Last October, the White House announced the Biden-Harris Administration’s implementation of a more integrated and holistic approach to counter-narcotics in Colombia. This bilateral strategy – which USAID works closely to implement with our State Department colleagues – aims to make eradication gains more sustainable by better integrating expanded state presence, licit economic opportunities, and strengthening the social fabric of communities weakened by decades of conflict. The strategy links counter-narcotics progress to peace, as there is close geographic overlap between drug crops and Peace Accord implementation. USAID works closely with Bureau of International Narcotics and Law Enforcement Affairs (INL) and others across the interagency to assist Colombia in the pursuit of the goals of this strategy that better balances a range of complementary interventions including access to state services, institutional presence, rule of law to guarantee basic constitutional rights, income for licit producers, eradication of coca, and permanent territorial control.

An example of this integrated approach is our amplified focus on land formalization, including titling, as an important precondition to licit development. USAID is betting heavily on the power of land ownership as the best determinant of how that land is used into the future. Formal title to land opens access to credit and allows the titleholder the security to make long-term investments in their plot. It also creates iron-clad incentives to stay legal by giving the government the power to sanction the owner with confiscation. Land titling promises important coca reduction benefits, given estimates that recidivism rates for coca cultivation without a land title is 70 to 75 percent, whereas it is 20 percent with a land title. USAID has piloted municipal-wide titling sweeps in areas emblematic of armed conflict, like Colombia’s Montes de Maria area, which was victimized by successive waves of FARC and paramilitary abuses.
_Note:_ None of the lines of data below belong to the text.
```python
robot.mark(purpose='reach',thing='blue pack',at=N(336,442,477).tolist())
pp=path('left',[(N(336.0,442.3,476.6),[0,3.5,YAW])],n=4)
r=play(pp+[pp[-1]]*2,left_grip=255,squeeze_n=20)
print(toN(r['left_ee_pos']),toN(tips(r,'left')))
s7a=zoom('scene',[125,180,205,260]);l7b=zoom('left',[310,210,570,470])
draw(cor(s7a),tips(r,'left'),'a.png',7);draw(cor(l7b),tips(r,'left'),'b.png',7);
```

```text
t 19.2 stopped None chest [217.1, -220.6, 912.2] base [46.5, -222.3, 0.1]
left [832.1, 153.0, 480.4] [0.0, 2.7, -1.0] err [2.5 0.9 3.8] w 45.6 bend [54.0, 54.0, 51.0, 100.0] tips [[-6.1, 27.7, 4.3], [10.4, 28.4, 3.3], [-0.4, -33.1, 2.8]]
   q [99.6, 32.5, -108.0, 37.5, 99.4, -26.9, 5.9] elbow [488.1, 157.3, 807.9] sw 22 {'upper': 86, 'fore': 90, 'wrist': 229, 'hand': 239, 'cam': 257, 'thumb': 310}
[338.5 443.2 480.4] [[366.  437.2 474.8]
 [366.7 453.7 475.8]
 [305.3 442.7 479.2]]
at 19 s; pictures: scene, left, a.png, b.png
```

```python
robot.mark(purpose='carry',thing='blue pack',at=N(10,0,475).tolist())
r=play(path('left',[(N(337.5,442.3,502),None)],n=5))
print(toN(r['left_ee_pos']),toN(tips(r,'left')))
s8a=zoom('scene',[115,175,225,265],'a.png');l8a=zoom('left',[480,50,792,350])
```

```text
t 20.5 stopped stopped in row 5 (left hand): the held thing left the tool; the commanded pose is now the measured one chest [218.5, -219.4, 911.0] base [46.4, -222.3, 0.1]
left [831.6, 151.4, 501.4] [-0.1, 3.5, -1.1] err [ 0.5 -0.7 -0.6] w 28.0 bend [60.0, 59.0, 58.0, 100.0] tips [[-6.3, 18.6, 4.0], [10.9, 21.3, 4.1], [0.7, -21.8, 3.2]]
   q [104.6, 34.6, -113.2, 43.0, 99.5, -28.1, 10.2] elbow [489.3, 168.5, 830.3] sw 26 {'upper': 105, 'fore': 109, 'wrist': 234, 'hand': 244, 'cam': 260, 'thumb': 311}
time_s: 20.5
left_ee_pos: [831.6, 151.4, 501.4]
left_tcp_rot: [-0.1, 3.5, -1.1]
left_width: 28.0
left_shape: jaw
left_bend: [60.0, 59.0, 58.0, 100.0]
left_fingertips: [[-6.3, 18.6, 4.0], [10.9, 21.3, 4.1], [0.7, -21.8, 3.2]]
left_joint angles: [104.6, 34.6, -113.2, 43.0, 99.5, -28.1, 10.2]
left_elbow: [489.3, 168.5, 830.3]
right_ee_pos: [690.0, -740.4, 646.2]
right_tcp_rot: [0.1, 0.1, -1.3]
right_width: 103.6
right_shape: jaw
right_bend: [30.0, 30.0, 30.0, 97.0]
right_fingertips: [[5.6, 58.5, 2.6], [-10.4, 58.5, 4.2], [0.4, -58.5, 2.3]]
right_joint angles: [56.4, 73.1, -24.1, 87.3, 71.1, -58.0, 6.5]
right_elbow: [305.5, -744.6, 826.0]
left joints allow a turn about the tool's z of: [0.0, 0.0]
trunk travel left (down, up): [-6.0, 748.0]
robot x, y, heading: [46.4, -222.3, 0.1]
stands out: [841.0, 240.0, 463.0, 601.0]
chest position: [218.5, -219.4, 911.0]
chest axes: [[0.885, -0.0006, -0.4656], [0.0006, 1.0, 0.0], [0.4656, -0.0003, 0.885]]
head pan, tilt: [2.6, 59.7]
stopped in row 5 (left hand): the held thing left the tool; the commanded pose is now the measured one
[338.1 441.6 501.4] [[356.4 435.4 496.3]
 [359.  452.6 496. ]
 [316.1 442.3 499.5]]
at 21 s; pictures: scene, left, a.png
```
Having partnered with the Colombian government to deliver over 2,500 rural titles in just one municipality in this area - the first massive land titling initiative in Colombia’s history - USAID’s approach takes these processes to areas where our conflict, coca, and peace goals coincide. The Agency is intensively mapping and collecting household data to process land titles in the first of three priority municipalities that were agreed to during last October’s High Level Dialogue with Colombia. USAID anticipates using this as a test case for success in other coca growing municipalities. We know that land is at the heart of Colombia’s conflict and are convinced that it must be central to the solution.

Protecting Human Rights

Coca cultivation is closely linked to violence and human rights violations. As the FARC laid down its arms under the Peace Accord, criminal gangs have entered into violent competition to control territory and illegal economies. Social and environmental leaders - the voice of peaceful advocacy for the democratic rights of rural communities – have become even more vulnerable to violent attack.

What is clear is that if you are a Colombian environmental defender, your life may be directly at risk. If you organize to promote victims’ rights or repossession of stolen land, you can expect to be a target. If you promote a vision of your territory that is less dependent on coca or illegal mining, you expose yourself to real danger. And if you are a child, vulnerable while out of school and with your family facing increased socio-economic hardship, you are at increased risk of forceful recruitment by illegal armed groups. In line with historic trends, violence disproportionately affects diverse ethnic communities.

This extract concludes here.